Tuesday, June 3, 2014

Someone with a big heart


(from Two Guys from Garfield)

June 1, 1980

The month changes with a bright sunny day and a chorus of birds cheeping and flapping outside my window.
Rent is due and the landlord’s man prowls outside like an enraged bear.
This is a monthly routine started once Stella sold the place to the new owner. I should be used to it. And the super should be used to the idea that I don’t yet have rent to pay him.
And here I sit on my muted-colored rug listening to his voice roar through the fan.
I want to tell him I really do have a job again and he’ll get his money when I get mine, but I’m scared even to do that. Money had been sparse since I left the band.
It rained last night. So the air is fresh and clean this morning, like air near the sea, and I wish I was on the beach listening to the ocean’s roar rather than my landlord, feeling the sun scorch my skin.
I heard the cry of a gull – not from the ocean, but from the nearby river – and it is filled with despair. And I see it in my head as it dives towards the surface of the water to dip its beak into the ocean surface. I pretend the fan swish is the swish of its wings. I even envy it a little as it comes up with its silver fish for breakfast.
But I am not near the ocean, but here in Passaic, getting ready for my morning jog along the river.
I think of my job at Two Guys, and oddly, of a quiet girl named Ellen, a sweet, yet lonely girl who runs the pet department. This fits her personality.
She comes from an old fashioned local family, who might find her interest in men at the store a little disturbing. Even she feels a little put off, trying to balance her desire with her need for restraint.
She looks like the all American girl with her shoulder length hair and her polished nails. But she always wears a pull over blouse that is far too tight, drawing a lot of cautious stares from the warehouse crew, who also eye the wedding ring she wears – although she has no husband to go along with it. This is a defense against the good time boys who hit on every woman in the place, hoping to get lucky.  But they’re scared of her, partly because she seems to see them the way she seems the pets she keeps, looking to put them in a cage.
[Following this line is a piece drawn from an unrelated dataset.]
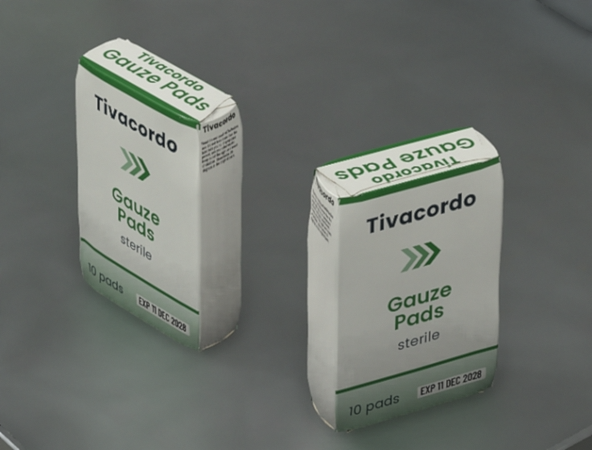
They say hello to her, but they keep their distance, and word has gotten around that she is “the serious type.” She wants marriage and won’t settle for anything less.
She constantly talks about her father, “that wondrous man” who guide her life.
The psychologist from the office claims she’s looking for a father image, and she laughs when she hears this.
“No, not really,” she says. “I’m just looking for someone with a big heart.”